Other inexplicable elements abound. At one point, addressing the Whos from their town square, the Grinch uses a piece of mistletoe to invite the assembled crowd to kiss his ass. Later, in a flashback, a Baby Grinch witnesses Who holiday festivities: the Who-hostess is collecting the men’s car keys in a large bowl for what is obviously a wife-swapping party. I thought this was a children’s film.

In fact, this is the second highest grossing Christmas film of all time: a cynical and empty exercise that grossed $250 million worldwide, and that actually purports to decry the commercialization of Christmas.

Wait! What is that I hear? Is it the sound of the assembled Whos, joyfully singing “Fah who foraze! Dah who doraze!” in the beloved cartoon?

Why, no! It is the sound of Dr. Seuss, spinning in his grave.

But the strangest change of all comes when we are shown that the Grinch, from a very young age, had tremendous strength. In another flashback, the teenage Grinch hoists an enormous Christmas tree and lobs it through a plate glass window. Uh-oh.
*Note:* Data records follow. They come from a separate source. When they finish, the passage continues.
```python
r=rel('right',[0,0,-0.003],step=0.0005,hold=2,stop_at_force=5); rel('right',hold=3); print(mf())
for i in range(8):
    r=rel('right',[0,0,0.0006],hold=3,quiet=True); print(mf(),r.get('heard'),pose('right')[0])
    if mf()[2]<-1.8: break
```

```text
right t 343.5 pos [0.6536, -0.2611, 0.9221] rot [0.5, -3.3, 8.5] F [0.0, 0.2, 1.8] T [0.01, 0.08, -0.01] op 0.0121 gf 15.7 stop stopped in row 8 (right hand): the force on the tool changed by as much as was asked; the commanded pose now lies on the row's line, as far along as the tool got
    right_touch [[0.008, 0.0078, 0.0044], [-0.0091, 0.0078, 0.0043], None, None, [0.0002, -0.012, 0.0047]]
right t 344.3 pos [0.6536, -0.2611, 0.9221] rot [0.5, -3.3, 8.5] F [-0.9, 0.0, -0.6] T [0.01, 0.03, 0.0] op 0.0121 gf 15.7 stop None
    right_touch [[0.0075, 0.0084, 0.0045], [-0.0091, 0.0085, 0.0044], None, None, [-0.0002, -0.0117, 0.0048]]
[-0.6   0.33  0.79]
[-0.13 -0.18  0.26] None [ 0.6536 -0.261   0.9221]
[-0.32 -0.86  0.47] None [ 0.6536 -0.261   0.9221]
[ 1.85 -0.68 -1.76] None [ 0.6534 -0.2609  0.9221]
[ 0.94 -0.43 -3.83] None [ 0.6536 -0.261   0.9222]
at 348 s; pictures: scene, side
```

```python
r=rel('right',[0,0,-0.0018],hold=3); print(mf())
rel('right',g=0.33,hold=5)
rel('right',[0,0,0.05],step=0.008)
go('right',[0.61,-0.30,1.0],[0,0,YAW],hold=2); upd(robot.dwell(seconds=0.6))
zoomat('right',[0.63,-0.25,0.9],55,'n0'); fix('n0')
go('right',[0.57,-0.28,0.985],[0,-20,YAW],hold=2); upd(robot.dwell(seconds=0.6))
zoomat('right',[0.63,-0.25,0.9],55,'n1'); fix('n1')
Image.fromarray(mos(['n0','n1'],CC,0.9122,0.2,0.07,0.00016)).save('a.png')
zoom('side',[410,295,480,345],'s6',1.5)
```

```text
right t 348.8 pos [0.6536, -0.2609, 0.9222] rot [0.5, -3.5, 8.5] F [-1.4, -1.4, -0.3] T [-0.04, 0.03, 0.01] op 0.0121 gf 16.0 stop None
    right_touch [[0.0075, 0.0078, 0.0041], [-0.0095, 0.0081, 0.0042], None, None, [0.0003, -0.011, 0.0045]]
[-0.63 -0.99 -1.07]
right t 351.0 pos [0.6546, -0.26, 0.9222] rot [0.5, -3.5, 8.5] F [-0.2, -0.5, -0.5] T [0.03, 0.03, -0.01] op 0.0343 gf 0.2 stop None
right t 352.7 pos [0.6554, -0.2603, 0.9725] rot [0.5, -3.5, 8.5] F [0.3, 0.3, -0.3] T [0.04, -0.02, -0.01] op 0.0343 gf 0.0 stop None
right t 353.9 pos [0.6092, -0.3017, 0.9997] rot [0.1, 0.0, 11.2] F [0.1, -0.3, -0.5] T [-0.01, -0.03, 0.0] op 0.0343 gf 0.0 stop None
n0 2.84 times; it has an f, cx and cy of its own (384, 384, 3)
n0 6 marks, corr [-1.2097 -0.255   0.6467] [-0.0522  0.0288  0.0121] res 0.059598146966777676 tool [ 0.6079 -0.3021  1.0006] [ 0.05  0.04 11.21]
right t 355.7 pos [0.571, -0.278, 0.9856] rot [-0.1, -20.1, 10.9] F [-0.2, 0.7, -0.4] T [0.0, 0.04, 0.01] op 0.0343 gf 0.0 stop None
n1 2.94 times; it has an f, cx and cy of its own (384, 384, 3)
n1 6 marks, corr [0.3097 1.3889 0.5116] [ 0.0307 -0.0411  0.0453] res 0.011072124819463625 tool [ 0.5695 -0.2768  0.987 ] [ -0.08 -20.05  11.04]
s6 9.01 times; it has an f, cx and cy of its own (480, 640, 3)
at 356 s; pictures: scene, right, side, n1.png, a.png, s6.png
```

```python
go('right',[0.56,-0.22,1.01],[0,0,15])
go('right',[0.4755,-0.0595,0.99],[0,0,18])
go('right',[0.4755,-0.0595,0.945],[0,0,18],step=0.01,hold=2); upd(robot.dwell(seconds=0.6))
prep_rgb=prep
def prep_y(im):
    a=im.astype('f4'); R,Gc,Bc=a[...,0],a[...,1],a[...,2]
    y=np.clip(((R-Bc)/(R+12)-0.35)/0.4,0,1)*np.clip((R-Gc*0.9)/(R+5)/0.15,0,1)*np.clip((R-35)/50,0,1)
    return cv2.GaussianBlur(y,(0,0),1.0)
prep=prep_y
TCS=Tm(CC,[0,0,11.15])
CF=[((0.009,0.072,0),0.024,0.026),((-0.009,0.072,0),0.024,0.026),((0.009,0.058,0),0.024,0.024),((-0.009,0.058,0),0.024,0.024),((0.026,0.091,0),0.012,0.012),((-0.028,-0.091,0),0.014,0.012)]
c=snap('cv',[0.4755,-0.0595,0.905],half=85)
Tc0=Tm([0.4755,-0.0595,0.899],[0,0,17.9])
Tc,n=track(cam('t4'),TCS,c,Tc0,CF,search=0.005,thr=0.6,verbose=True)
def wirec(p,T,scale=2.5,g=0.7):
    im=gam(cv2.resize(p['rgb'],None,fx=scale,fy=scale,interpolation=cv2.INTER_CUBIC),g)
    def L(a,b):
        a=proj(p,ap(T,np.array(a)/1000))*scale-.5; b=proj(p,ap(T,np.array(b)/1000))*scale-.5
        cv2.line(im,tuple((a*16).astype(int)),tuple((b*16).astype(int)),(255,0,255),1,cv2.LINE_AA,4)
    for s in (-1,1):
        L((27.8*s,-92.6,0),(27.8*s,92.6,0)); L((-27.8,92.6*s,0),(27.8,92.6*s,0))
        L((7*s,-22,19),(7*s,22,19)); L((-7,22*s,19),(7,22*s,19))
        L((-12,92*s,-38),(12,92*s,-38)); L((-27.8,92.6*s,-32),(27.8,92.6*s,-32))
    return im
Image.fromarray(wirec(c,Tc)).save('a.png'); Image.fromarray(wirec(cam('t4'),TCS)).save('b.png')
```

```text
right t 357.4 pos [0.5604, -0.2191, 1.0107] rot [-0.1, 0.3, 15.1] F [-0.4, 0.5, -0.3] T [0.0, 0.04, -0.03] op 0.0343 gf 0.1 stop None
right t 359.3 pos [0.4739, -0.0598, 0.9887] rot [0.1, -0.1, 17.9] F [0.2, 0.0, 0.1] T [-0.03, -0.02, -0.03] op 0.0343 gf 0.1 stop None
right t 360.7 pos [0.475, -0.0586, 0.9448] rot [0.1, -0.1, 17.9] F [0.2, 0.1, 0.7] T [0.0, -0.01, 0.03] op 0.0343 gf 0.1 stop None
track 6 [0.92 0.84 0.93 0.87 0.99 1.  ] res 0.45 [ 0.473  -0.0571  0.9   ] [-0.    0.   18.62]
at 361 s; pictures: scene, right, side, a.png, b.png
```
In their wrong-headed and unnecessary attempts to provide the Grinch with a backstory, the screenwriters have negated the climax of the work. They seem to want a literal and rational explanation for how the Grinch is able to save the over-burdened sleigh at the climax of the film. Silly, sentimental me. I thought it was a miracle: when the Grinch realized “Christmas does not come from a store, that perhaps, just perhaps, it was a little bit more,” his heart grew ten sizes (plus two!), he was able to lift that impossible sleigh and save the day. The Grinch was filled with the power of the true spirit of Christmas!

“No,” this cynical and sickening film answers, “he was always just strong.
The end.  Go home.  You want a Grinch doll with that? Ten bucks.”

BETTER YET: Buy the book. Read it to your kids. Do the funny voices – they like that. Give your kids a hug. Merry Christmas.